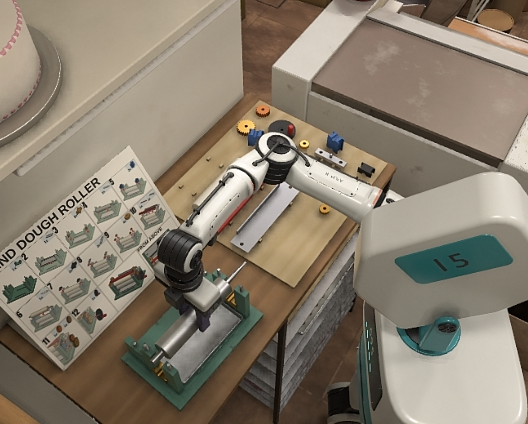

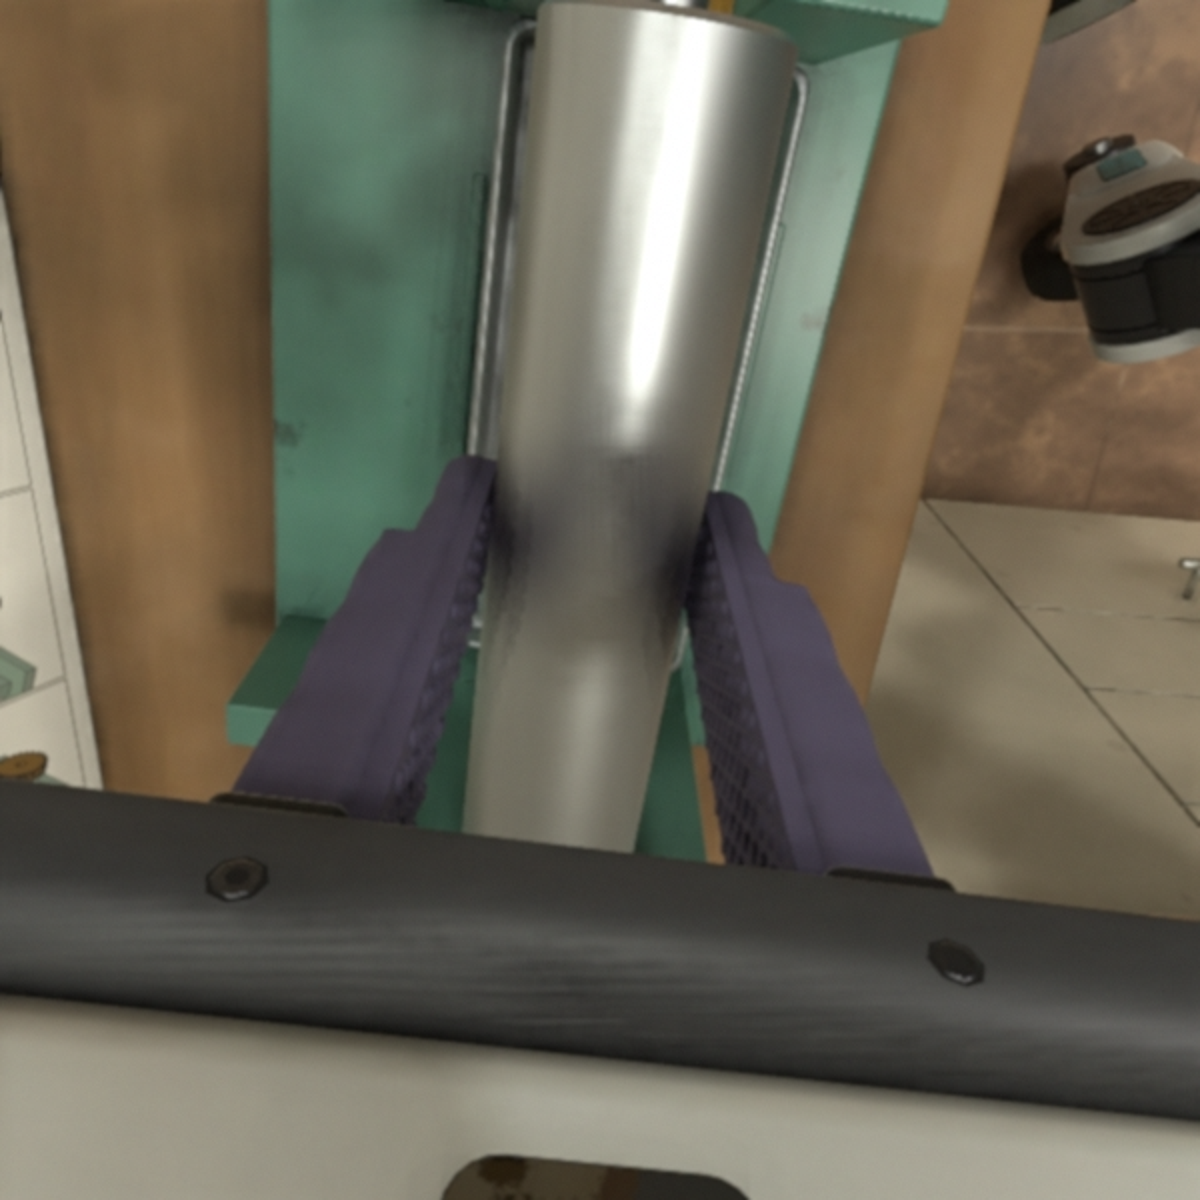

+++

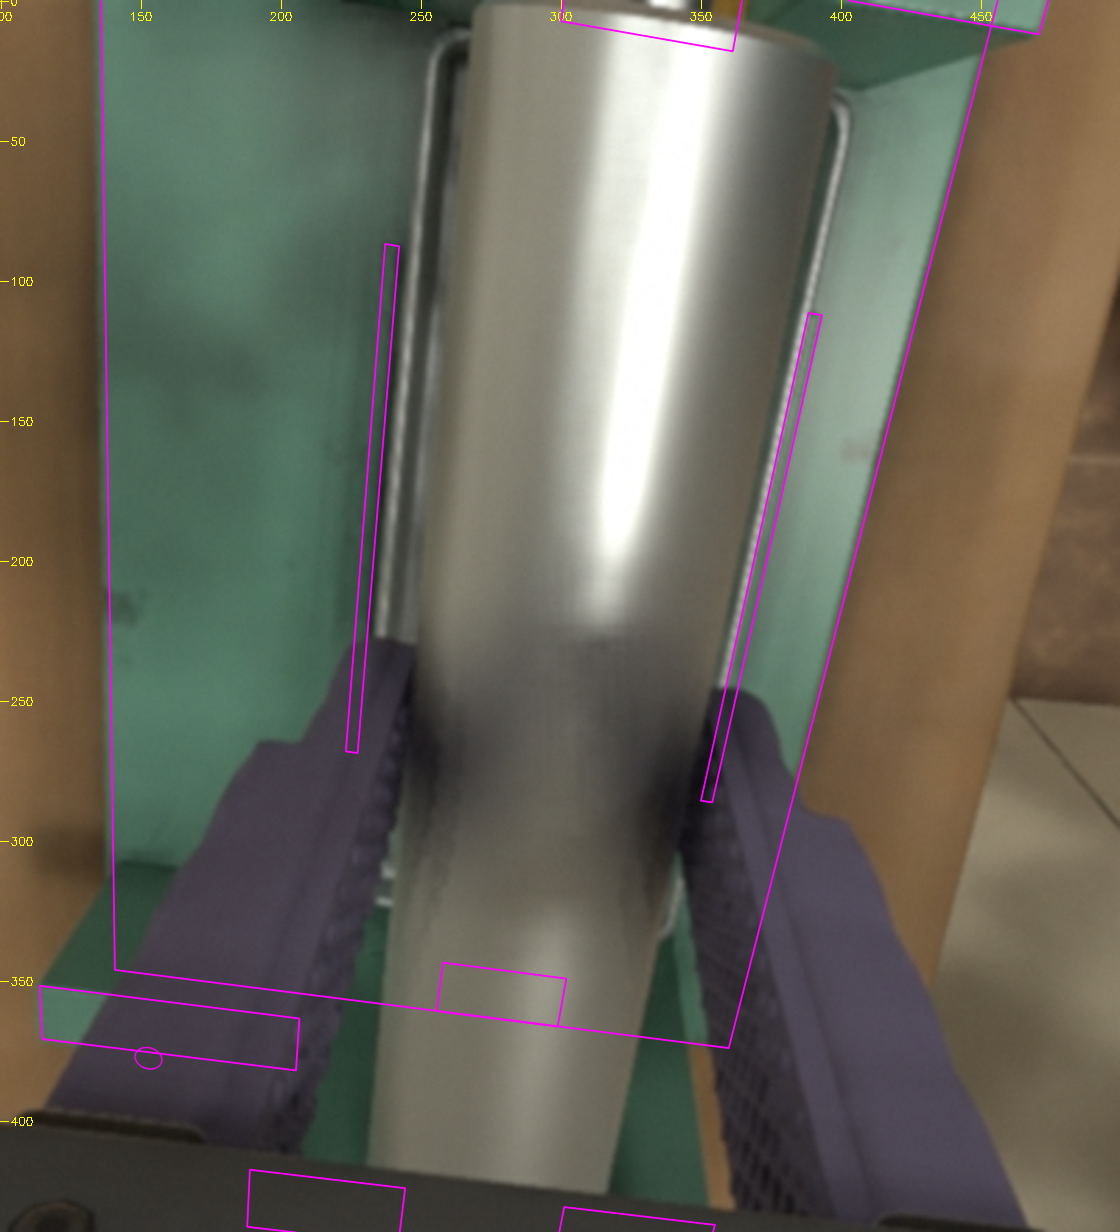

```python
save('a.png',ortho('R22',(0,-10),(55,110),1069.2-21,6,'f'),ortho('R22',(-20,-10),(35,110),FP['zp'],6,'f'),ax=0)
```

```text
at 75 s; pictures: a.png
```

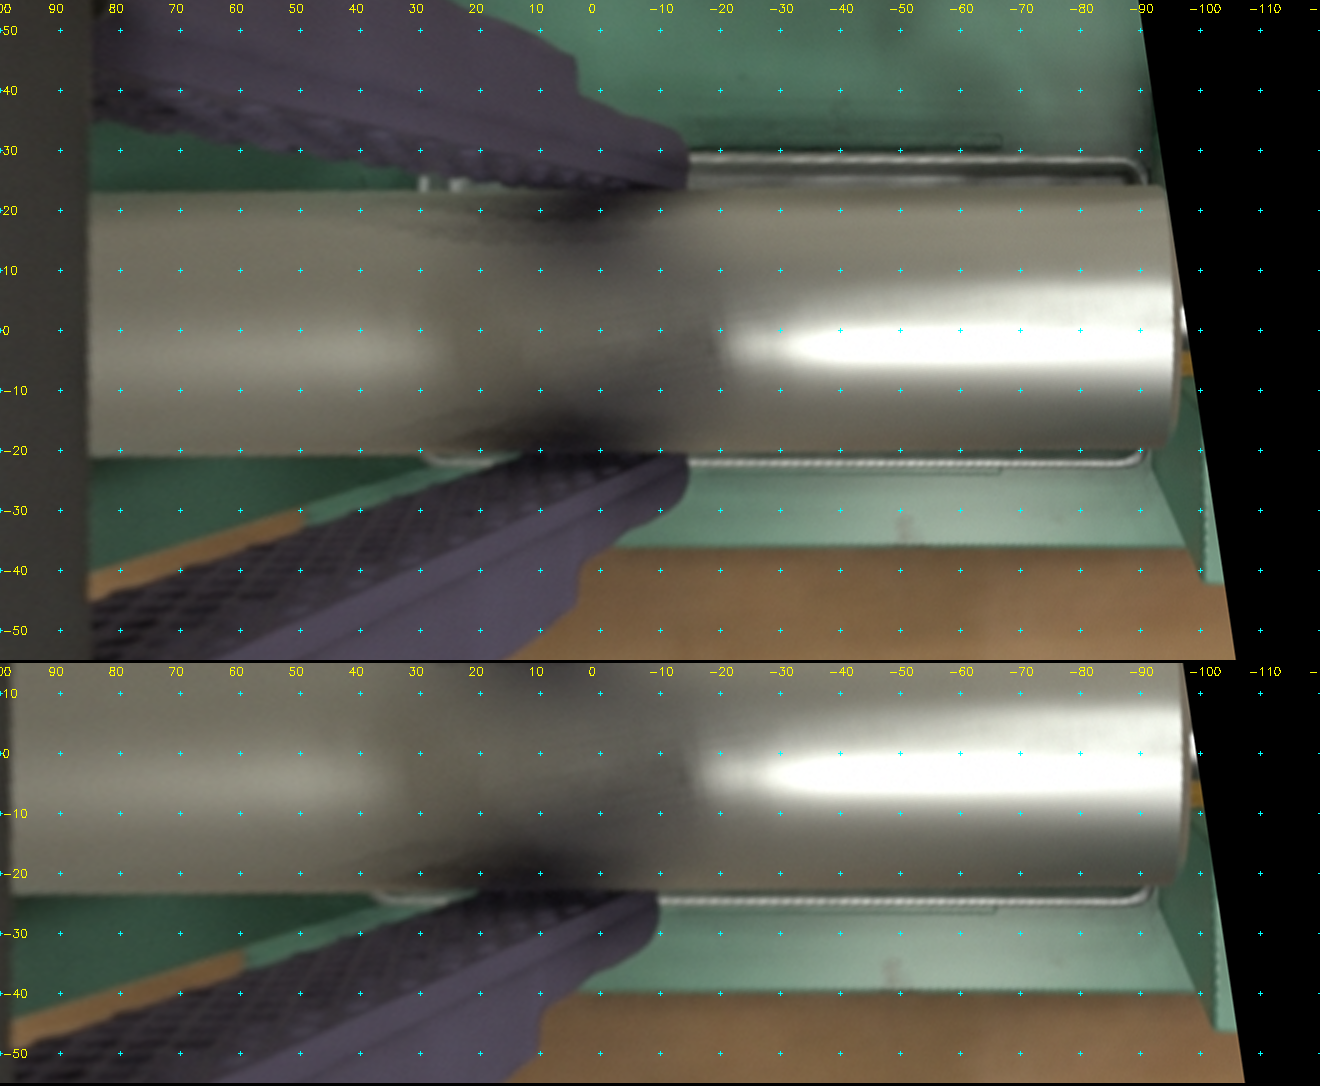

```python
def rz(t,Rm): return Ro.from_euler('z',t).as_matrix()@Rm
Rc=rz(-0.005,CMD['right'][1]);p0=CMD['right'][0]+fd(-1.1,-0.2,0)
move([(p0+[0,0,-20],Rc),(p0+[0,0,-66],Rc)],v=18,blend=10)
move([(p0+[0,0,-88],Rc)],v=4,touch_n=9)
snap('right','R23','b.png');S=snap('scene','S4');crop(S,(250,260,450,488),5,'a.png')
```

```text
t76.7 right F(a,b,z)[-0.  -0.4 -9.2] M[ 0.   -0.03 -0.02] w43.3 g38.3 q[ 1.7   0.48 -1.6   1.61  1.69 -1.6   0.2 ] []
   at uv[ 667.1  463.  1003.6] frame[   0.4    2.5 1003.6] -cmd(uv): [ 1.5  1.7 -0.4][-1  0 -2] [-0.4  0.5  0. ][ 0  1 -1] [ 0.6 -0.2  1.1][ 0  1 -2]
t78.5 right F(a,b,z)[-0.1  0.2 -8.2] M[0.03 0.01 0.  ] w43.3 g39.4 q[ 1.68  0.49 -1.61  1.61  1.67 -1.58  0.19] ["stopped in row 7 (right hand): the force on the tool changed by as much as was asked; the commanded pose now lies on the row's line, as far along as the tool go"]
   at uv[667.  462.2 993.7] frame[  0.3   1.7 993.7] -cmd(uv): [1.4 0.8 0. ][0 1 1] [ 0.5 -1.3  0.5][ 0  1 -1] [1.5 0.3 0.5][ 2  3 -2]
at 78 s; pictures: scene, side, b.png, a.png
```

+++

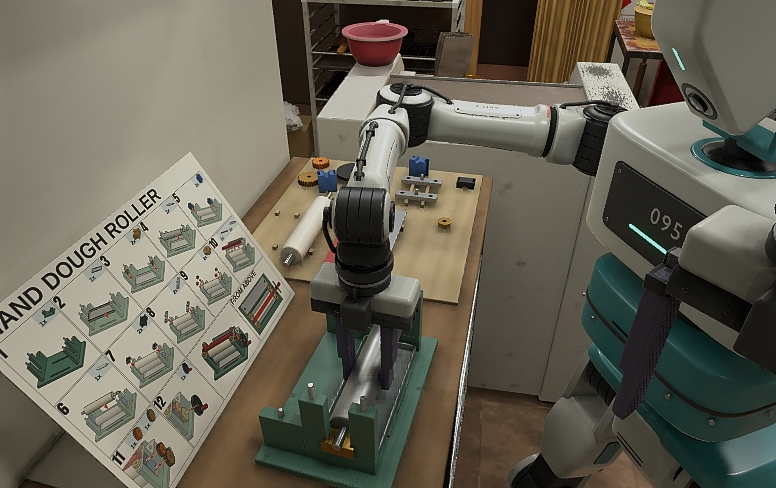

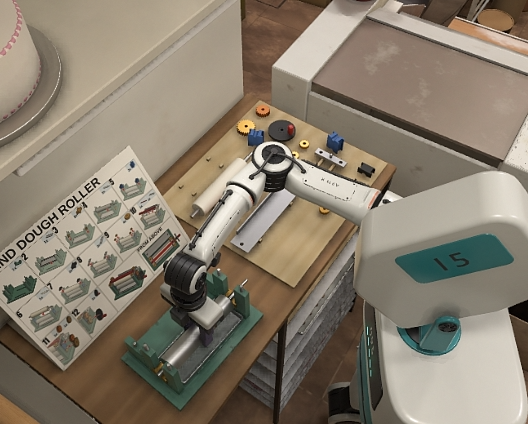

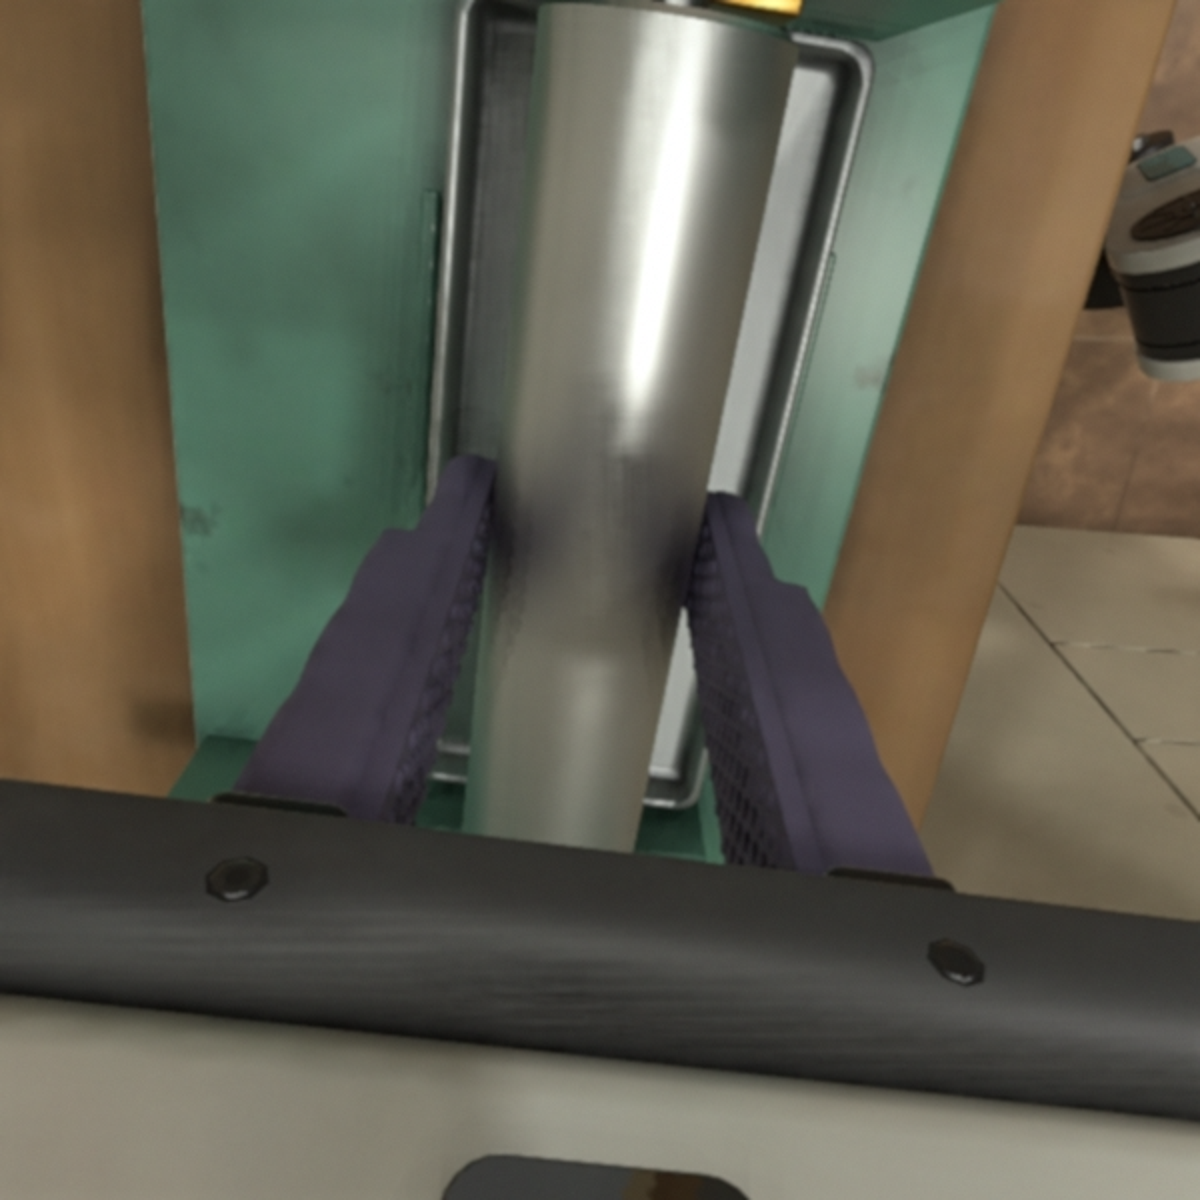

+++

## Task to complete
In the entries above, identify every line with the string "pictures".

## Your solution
at 75 s; pictures: a.png
at 78 s; pictures: scene, side, b.png, a.png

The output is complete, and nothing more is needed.